P.G. House Deemed Too Round For a Loan
Photo courtesy of Mae M. Ngai and John G. New
Poor credit, a low annual salary and high levels of debt are all reasons that you might be turned down for a loan.
However, last Saturday, The Washington Post ran an article about a couple who were turned down twice by mortgage lenders for a home in Prince George’s County because of the property’s unusual shape.
From The Post article that was written by potential buyers Mae M. Ngai and John G. New:
Being “unusual” or “unique,” it was deemed “not marketable.” Despite its evident worth and multiple independent appraisals, the lenders said they could not assign a value to the house because there were no comparable properties.
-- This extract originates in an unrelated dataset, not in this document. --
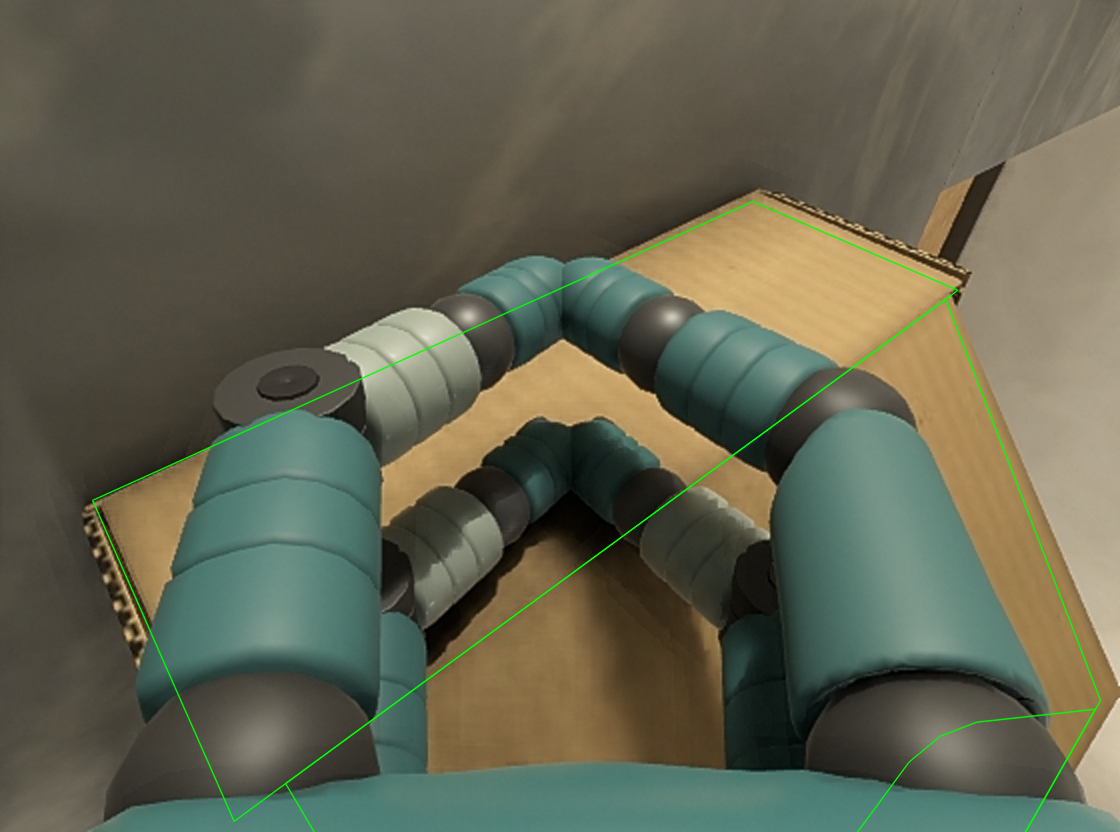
And, with no “value,” there was insufficient collateral for a loan.
UrbanTurf spoke with Prosperity Mortgage’s Tom O’Keefe about how often this seemingly strange situation occurs.
“One of the pieces that lenders look at is the house itself and if it is so unique, sometimes its value can’t be supported with comps,” O’Keefe said. “I have seen it happen, but only very, very rarely.”
The buyers being considered a risk and the fact that there were not suitable comps were not the only issues. The lenders also felt that if the couple defaulted on their payments, it would be difficult to resell the house because of its unique design.